1.6.3 Pengukuran Liabilitas Kontinjensi
Karena kemungkinan arus keluar dalam sebuah penyelesaian kecil, maka entitas harus
mengungkapkan liabilitas kontinjensi pada akhir periode pelaporan, menyediakan
deskripsi yang singkat darimana asal liabilitas kontinjensi itu berasal dan di mana
secara praktis (Kieso, 2011, hal. 691):
1. Estimasi dari dampak keuangannya
2. Sebuah indikasi dari ketidkpastian yang berhubungan dengan jumlah atau
waktu arus keluar
3. Kemungkinan dari penggantian tersebut.
Hubungan atara Provisi dan Liabilitas Kontinjensi
Secara umum, provisi juga bersifat kontinjensi karena tidak pasti dalam jumlah dan
waktu (PSAK No. 57 paragraf 12). Perbedaan mendasar dari kedua liabilitas tersebut
adalah (PSAK No. 57 paragraf 13):
1. Provisi yang diakui sebagai liabilitas (dengan asumsi dapat dibuat estimasi
andal) karena merupakan kewajiban masa kini dan kemungkinan besar
(probable) mengakibatkan arus keluar sumber daya yang mengandung
manfaat ekonomi
2. Sedangkan liabilitas kontinjensi yang tidak diakui sebagai liabilitas karena
liabilitas kontinjensi tersebut merupaka salah satu dari berikut ini:
a. Kewajiban potensial karena belum pasti apakah entitas memiliki
kewajiban kini yang akan menimbulkan arus keluar sumber daya yang
mengandung manfaat ekonomi
b. Kewajiban kini yang tidak memiliki criteria pengakuan secara probable
karena estimasi yang memadai dan andal tidak dapat dibuat.
1.7 Aset Kontinjensi
1.7.1 Pengertian Aset Kontinjensi
Aset kontinjensi adalah aset potensial yang timbul dari peristiwa masa lalu dan
keberadaannya menjadi pasti dengan terjadi atau tidak terjadinya satu atau lebih
peristiwa di masa depan yang tidak sepenuhnya berada dalam entitas kendali entitas
(PSAK No. 57 paragraf 10).
Kieso (2011, hal 692) menyebutkan beberapa karakteristik dari aset kontinjensi:
1. Kemungkinan penerimaan dana dari hibah, donasi, bonus, hadiah
2. Kemungkinan merestitusi selisih lebih pembayaran pajak kepada pemerintah
3. Penundaan kasus di pengadilan yang kemungkinan besar menguntungkan.
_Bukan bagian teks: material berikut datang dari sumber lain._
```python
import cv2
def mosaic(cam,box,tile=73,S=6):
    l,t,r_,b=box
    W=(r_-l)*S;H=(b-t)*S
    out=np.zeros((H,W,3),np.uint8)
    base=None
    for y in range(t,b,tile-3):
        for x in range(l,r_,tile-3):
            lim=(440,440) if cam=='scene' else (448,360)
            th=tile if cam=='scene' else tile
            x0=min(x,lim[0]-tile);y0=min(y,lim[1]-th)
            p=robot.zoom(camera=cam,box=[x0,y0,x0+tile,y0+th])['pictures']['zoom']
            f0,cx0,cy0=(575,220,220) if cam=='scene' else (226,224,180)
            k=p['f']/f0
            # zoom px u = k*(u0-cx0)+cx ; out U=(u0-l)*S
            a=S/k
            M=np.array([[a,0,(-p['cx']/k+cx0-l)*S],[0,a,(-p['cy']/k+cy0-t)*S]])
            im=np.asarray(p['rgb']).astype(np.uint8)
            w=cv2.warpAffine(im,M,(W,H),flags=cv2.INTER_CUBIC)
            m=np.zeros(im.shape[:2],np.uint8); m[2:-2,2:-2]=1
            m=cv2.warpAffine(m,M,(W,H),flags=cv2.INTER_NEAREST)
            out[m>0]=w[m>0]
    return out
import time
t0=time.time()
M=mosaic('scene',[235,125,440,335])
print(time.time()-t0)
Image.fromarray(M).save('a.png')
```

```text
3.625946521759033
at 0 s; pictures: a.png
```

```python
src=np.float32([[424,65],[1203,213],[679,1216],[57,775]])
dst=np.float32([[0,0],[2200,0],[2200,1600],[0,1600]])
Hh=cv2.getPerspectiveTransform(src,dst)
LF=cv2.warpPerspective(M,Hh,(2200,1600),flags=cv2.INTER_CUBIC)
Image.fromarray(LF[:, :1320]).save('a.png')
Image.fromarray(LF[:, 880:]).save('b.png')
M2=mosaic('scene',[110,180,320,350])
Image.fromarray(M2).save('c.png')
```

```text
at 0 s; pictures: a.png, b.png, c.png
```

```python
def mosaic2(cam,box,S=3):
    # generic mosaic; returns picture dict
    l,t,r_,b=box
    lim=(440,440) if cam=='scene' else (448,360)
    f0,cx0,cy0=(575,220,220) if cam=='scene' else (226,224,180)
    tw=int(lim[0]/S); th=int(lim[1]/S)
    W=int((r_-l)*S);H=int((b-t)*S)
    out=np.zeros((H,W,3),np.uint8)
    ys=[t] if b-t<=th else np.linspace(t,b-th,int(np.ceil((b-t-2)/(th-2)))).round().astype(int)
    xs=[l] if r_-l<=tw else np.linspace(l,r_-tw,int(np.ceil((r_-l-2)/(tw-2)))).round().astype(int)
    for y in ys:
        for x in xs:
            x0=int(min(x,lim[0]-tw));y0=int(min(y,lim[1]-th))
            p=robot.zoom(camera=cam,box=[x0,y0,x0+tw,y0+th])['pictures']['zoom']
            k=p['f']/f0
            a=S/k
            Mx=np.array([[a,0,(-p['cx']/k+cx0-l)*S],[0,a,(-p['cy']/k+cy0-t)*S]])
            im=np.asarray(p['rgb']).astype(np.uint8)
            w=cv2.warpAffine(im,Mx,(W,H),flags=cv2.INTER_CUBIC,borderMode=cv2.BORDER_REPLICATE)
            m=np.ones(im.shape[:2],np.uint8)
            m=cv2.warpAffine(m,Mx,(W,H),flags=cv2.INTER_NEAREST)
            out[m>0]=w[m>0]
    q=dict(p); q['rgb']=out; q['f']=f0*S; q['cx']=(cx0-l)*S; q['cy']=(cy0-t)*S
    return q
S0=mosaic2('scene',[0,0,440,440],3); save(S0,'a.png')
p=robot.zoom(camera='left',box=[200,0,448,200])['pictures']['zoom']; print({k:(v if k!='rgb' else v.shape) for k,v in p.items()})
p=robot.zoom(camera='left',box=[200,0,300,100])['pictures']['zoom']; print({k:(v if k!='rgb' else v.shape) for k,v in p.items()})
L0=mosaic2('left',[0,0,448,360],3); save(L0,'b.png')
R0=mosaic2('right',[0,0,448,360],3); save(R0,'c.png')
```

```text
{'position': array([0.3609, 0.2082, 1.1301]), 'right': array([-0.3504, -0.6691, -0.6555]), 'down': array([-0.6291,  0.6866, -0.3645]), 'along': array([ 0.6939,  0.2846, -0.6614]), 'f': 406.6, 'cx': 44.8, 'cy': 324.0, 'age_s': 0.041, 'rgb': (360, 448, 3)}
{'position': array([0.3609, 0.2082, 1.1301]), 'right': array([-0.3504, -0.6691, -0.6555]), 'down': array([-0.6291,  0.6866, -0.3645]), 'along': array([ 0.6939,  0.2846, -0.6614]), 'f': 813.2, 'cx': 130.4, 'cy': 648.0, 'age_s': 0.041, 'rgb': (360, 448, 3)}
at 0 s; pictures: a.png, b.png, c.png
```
1.7.2 Pengakuan Aset Kontinjensi
Menurut PSAK 57 paragraf 31, entitas tidak diperkenankan mengakui aset
kontinjensi. Hal ini disebabkan karena dapat menimbulkan pengakua peghasilan yang
mungkin tidak pernah terealisasikan, namun jika realisasi penghasilan sudah dapat
dipastikan, maka aset tersebut bukan merupakan aset kontinjensi, melainkan diakui
sebagai aset.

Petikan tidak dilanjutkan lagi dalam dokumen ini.